ʿABD-AL-QODDŪS B. SOLṬĀN MOḤAMMAD B. SOLṬĀN PĀYANDA MOḤAMMADZĀY SARDĀR, called ŠAGASĪ, prominent Afghan military and political figure of the late 19th and early 20th centuries. He was born around 1840, a nephew of the Amīr Dūst Moḥammad Khan, and was associated early with ʿAbd-al-Raḥmān b. Moḥammad Afżal b. Dūst Moḥammad. In the late 1860s he was governor of Tāšqorḡān while Afghan Turkestan was under ʿAbd-al-Raḥmān’s control. He appears to have been with ʿAbd-al-Raḥmān during the latter’s exile in Russian Central Asia (1869-80). After ʿAbd-al-Raḥmān’s accession to the amirate of Afghanistan under British protection, ʿAbd-al-Qoddūs was briefly subordinate to the amir’s cousin, Moḥammad Esḥāq b. Moḥammad Aʿẓam, in Afghan Turkestan. In the 1881 struggle between ʿAbd-al-Raḥmān and Moḥammad Ayyūb, son of a previous amir, Šīr ʿAlī Khan, for Qandahār, ʿAbd-al-Qoddūs was sent by Moḥammad Esḥāq to seize Herat on ʿAbd-al-Raḥmān’s behalf. Herat was Moḥammad Ayyūb’s headquarters, but in his absence his supporters surrendered the city to ʿAbd-al-Qoddūs in Ḏu’l-qaʿda, 1298/October, 1881. ʿAbd-al-Qoddūs stayed on as governor of the city until 15 Ḏu’l-qaʿda 1299/28 September 1882. He was repeatedly reprimanded by the amir for what was seen in Kabul as administrative malfeasance. Recalled to Kabul, he was placed under house arrest until ʿĪd al-Feṭr 1304/23 June 1887, when he was rehabilitated and appointed administrator of the ṣandūq-e ʿadālat (an institution of public welfare by which government disbursements to the indigent were regularized; Serāǰ al-tawārīḵ, p. 437). He appears to have held this post until Ḏu’l-qaʿda, 1307/June-July, 1890, when ʿAbd-al-Raḥmān, then in Mazār-e Šarīf, ordered him to lead an expeditionary force into the Hazāraǰāt and bring that region under the control of Kabul. In Moḥarram, 1308/August-September, 1890 he was in Bāmīān, where he was ordered to rebuild an ancient Šahr-e Ḡolḡola as an army base. In the course of excavating, a number of archeological finds were made. Three types of buildings (se bāb-e ḵāna) were unearthed, each measuring thirty ḏaṛʿ in length, ten ḏaṛʿ in width, and ten ḏaṛʿ in height. A 700-year-old document (qabāla) was also discovered. It was sent to the amir who gave it to his son, Ḥabīballāh (Serāǰ al-tawārīḵ, p. 698).

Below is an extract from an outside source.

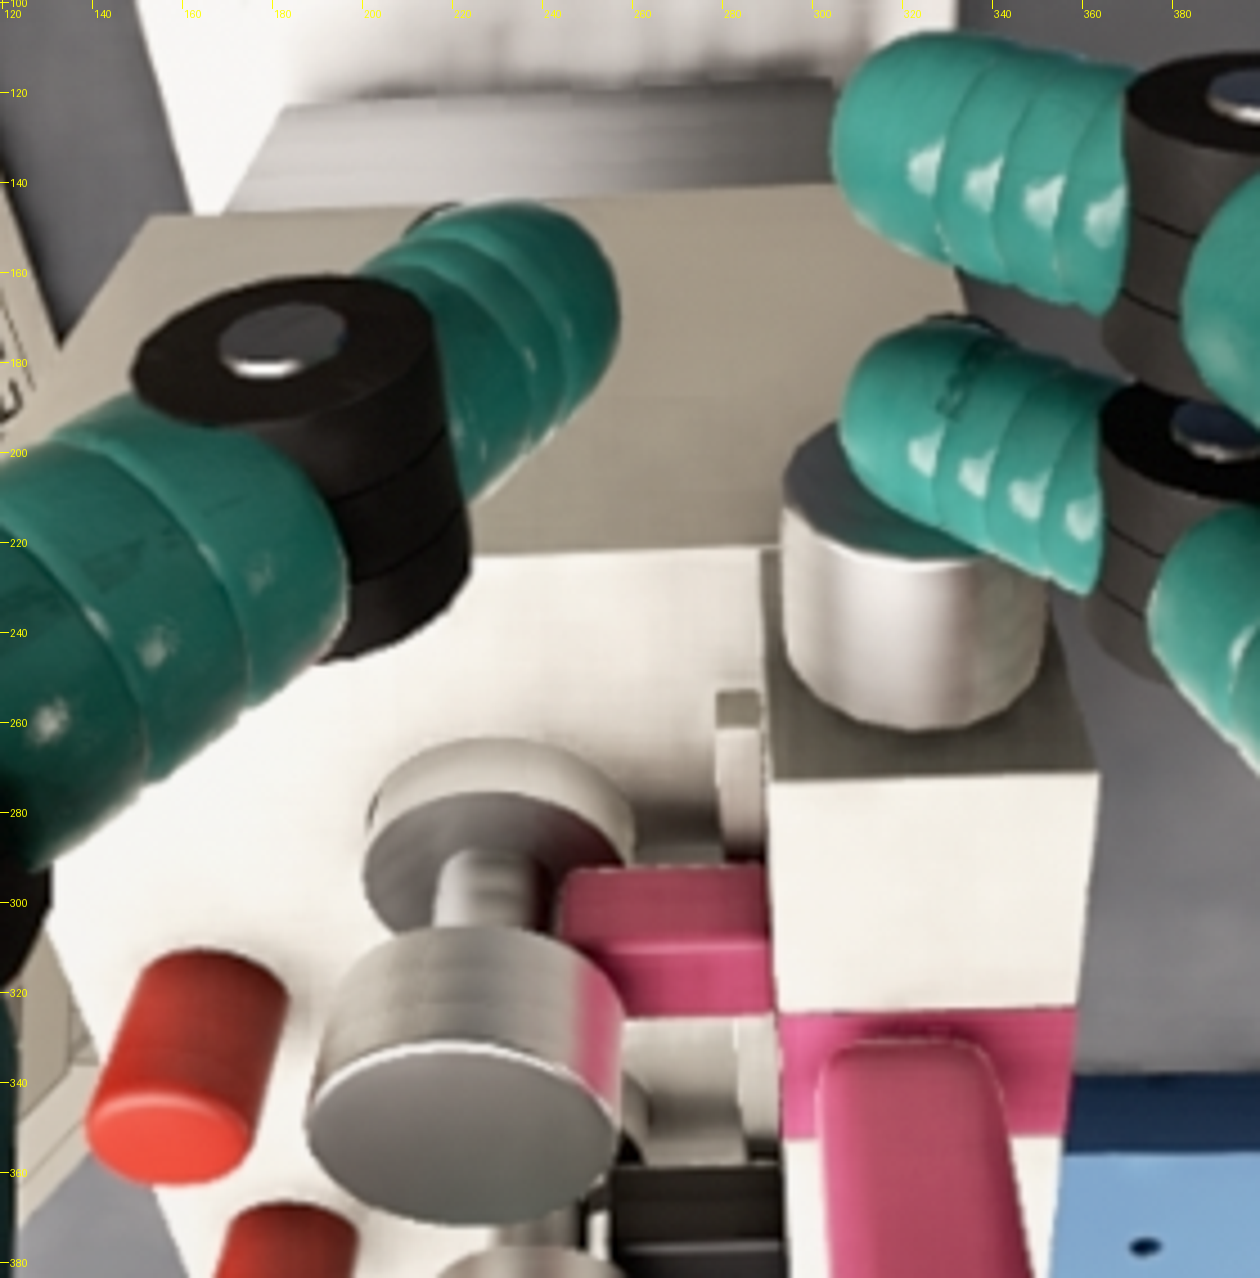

The subsequent war against the Hazāras, in which ʿAbd-al-Qoddūs was heavily involved, was a long and difficult one with racial, religious, and economic overtones. ʿAbd-al-Qoddūs’ policies from the beginning were ineffective in exploiting the strong support for the Kabul government that had long existed in many areas of the Hazāraǰāt. His officials imposed burdensome provisioning requirements on the loyal Hazāra population, and his subordinates treated the people as a conquered population and publicly taunted them as koffār for their adherence to Eṯnā-ʿašarī Shiʿism. Moreover, ʿAbd-al-Qoddūs himself outraged the moral sensibilities of the Hazāras of Orūzgān, the chief city of the Hazāraǰāt, by taking Hazāra women into concubinage, a practice that his officers also adopted. He remained in the vicinity of Orūzgān for nearly a year but was then recalled to Kabul in Rabīʿ I, 1310/October, 1892, partly because of his incapacitation as a result of illness and partly as a result of his inept policies which by this time had alienated loyal Hazāras and brought the region into open armed resistance to Kabul.

On his return, ʿAbd-al-Raḥmān appointed him court chamberlain (īšīk āqāsī, whence apparently the soubriquet Šagasī), in which position he remained for the next decade. After ʿAbd-al-Raḥmān’s death in 1901 and the accession of his son, Ḥabīballāh, ʿAbd-al-Qoddūs became the latter’s closest advisor. In 1905, during the Afghan-Anglo negotiations carried out by Ḥabīballāh Khan and Louis W. Dane, ʿAbd-al-Qoddūs’s influence was crucial in gaining favorable terms for the Afghan side. He maintained an intensely nationalistic posture in all his policy recommendations, including his decisive advocacy of Afghan neutrality during the First World War.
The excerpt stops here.